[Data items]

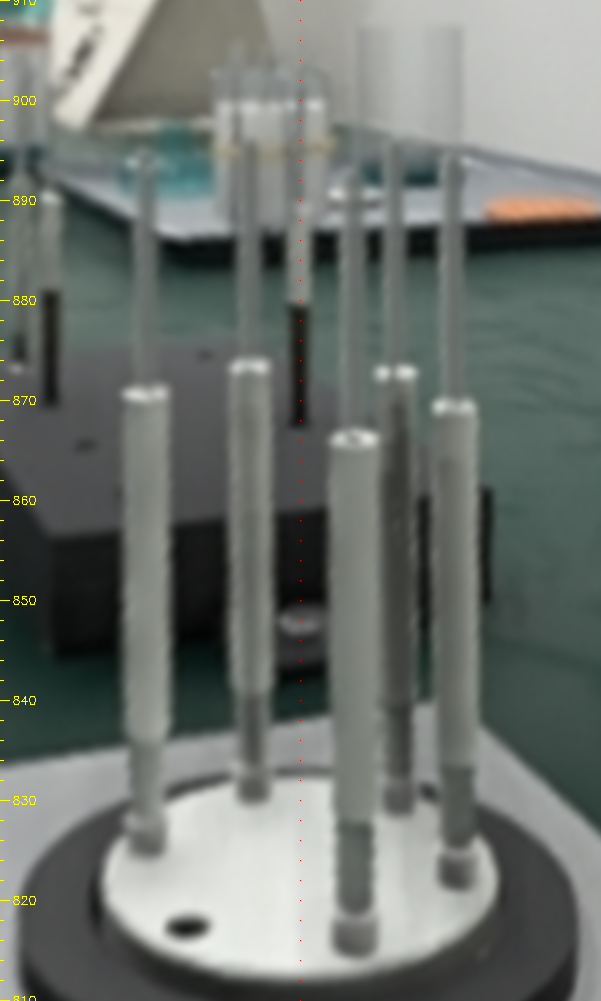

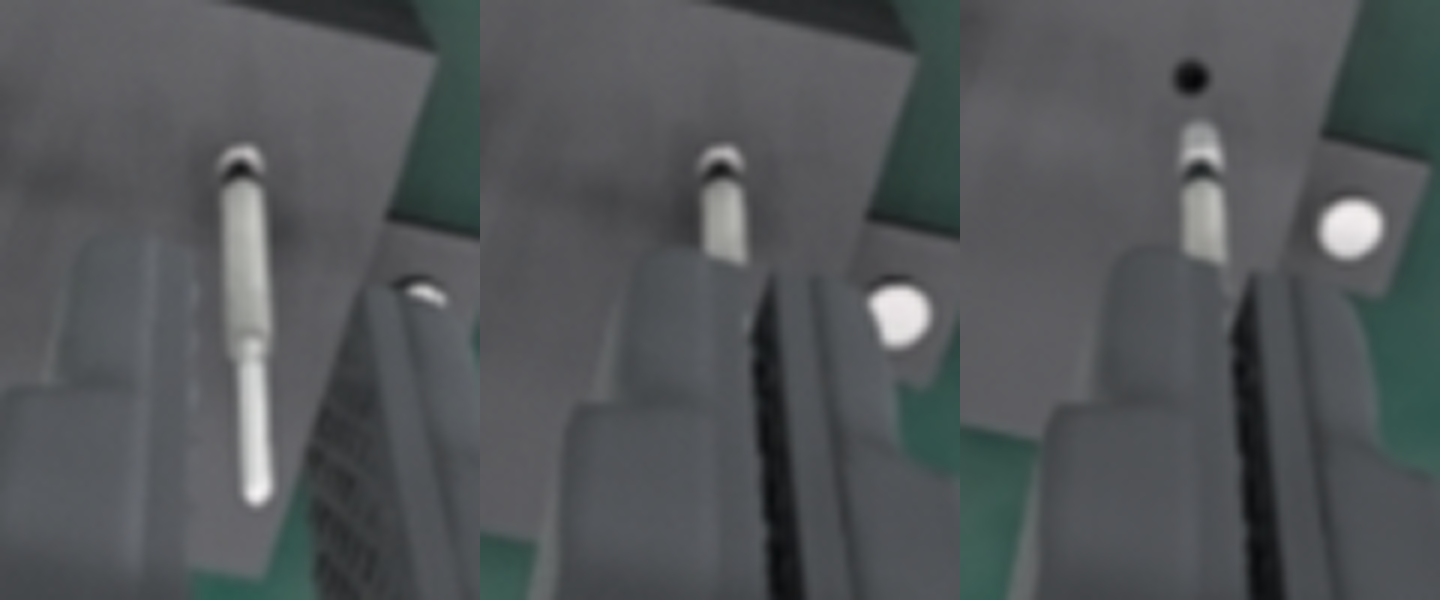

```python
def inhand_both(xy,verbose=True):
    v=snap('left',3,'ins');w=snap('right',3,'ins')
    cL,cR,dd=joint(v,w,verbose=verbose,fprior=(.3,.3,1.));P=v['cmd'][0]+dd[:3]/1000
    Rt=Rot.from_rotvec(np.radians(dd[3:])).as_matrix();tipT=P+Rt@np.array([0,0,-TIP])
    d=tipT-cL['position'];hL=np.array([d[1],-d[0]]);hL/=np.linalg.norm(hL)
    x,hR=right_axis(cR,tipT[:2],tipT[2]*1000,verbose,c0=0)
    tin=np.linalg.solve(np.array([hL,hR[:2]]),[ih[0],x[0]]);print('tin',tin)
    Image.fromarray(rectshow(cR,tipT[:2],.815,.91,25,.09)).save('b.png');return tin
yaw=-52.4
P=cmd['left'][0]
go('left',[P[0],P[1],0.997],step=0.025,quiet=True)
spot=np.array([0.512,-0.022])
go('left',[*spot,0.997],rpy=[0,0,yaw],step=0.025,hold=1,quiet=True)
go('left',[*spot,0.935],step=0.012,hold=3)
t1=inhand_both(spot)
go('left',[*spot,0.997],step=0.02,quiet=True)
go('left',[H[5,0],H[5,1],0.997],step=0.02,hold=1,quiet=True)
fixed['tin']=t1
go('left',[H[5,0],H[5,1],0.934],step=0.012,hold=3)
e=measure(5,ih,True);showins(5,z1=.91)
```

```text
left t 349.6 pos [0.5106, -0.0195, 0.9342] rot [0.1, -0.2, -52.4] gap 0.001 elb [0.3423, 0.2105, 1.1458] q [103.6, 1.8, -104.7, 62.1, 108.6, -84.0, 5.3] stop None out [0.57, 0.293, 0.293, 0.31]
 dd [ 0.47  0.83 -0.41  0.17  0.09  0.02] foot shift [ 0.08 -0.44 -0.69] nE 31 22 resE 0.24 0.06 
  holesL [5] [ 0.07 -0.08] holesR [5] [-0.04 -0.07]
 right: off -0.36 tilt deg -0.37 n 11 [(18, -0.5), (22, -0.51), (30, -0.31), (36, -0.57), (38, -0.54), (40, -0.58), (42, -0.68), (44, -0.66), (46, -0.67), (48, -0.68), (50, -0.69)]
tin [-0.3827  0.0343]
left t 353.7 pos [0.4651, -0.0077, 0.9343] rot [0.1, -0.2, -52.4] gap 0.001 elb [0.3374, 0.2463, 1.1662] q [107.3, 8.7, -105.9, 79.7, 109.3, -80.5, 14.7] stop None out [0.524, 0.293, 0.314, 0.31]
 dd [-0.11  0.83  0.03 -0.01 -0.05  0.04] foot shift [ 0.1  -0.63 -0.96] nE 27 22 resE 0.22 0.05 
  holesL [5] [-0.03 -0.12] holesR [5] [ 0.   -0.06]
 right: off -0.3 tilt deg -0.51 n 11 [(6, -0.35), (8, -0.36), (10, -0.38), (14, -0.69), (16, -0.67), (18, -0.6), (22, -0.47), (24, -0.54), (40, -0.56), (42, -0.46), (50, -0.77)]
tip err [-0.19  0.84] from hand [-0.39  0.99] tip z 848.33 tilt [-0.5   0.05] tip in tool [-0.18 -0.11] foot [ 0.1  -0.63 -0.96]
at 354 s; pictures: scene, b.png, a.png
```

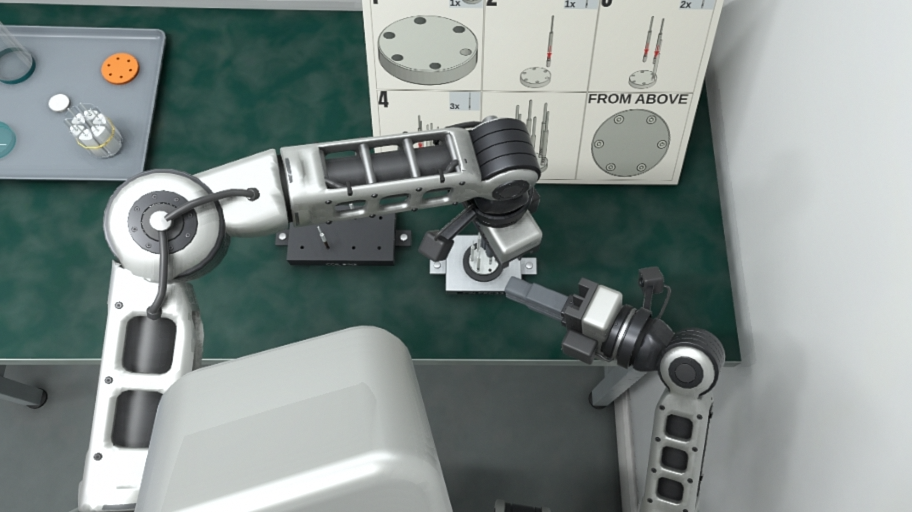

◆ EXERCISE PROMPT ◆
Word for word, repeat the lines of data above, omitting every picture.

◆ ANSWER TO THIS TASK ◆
```python
def inhand_both(xy,verbose=True):
    v=snap('left',3,'ins');w=snap('right',3,'ins')
    cL,cR,dd=joint(v,w,verbose=verbose,fprior=(.3,.3,1.));P=v['cmd'][0]+dd[:3]/1000
    Rt=Rot.from_rotvec(np.radians(dd[3:])).as_matrix();tipT=P+Rt@np.array([0,0,-TIP])
    d=tipT-cL['position'];hL=np.array([d[1],-d[0]]);hL/=np.linalg.norm(hL)
    x,hR=right_axis(cR,tipT[:2],tipT[2]*1000,verbose,c0=0)
    tin=np.linalg.solve(np.array([hL,hR[:2]]),[ih[0],x[0]]);print('tin',tin)
    Image.fromarray(rectshow(cR,tipT[:2],.815,.91,25,.09)).save('b.png');return tin
yaw=-52.4
P=cmd['left'][0]
go('left',[P[0],P[1],0.997],step=0.025,quiet=True)
spot=np.array([0.512,-0.022])
go('left',[*spot,0.997],rpy=[0,0,yaw],step=0.025,hold=1,quiet=True)
go('left',[*spot,0.935],step=0.012,hold=3)
t1=inhand_both(spot)
go('left',[*spot,0.997],step=0.02,quiet=True)
go('left',[H[5,0],H[5,1],0.997],step=0.02,hold=1,quiet=True)
fixed['tin']=t1
go('left',[H[5,0],H[5,1],0.934],step=0.012,hold=3)
e=measure(5,ih,True);showins(5,z1=.91)
```

```text
left t 349.6 pos [0.5106, -0.0195, 0.9342] rot [0.1, -0.2, -52.4] gap 0.001 elb [0.3423, 0.2105, 1.1458] q [103.6, 1.8, -104.7, 62.1, 108.6, -84.0, 5.3] stop None out [0.57, 0.293, 0.293, 0.31]
 dd [ 0.47  0.83 -0.41  0.17  0.09  0.02] foot shift [ 0.08 -0.44 -0.69] nE 31 22 resE 0.24 0.06 
  holesL [5] [ 0.07 -0.08] holesR [5] [-0.04 -0.07]
 right: off -0.36 tilt deg -0.37 n 11 [(18, -0.5), (22, -0.51), (30, -0.31), (36, -0.57), (38, -0.54), (40, -0.58), (42, -0.68), (44, -0.66), (46, -0.67), (48, -0.68), (50, -0.69)]
tin [-0.3827  0.0343]
left t 353.7 pos [0.4651, -0.0077, 0.9343] rot [0.1, -0.2, -52.4] gap 0.001 elb [0.3374, 0.2463, 1.1662] q [107.3, 8.7, -105.9, 79.7, 109.3, -80.5, 14.7] stop None out [0.524, 0.293, 0.314, 0.31]
 dd [-0.11  0.83  0.03 -0.01 -0.05  0.04] foot shift [ 0.1  -0.63 -0.96] nE 27 22 resE 0.22 0.05 
  holesL [5] [-0.03 -0.12] holesR [5] [ 0.   -0.06]
 right: off -0.3 tilt deg -0.51 n 11 [(6, -0.35), (8, -0.36), (10, -0.38), (14, -0.69), (16, -0.67), (18, -0.6), (22, -0.47), (24, -0.54), (40, -0.56), (42, -0.46), (50, -0.77)]
tip err [-0.19  0.84] from hand [-0.39  0.99] tip z 848.33 tilt [-0.5   0.05] tip in tool [-0.18 -0.11] foot [ 0.1  -0.63 -0.96]
at 354 s; pictures: scene, b.png, a.png
```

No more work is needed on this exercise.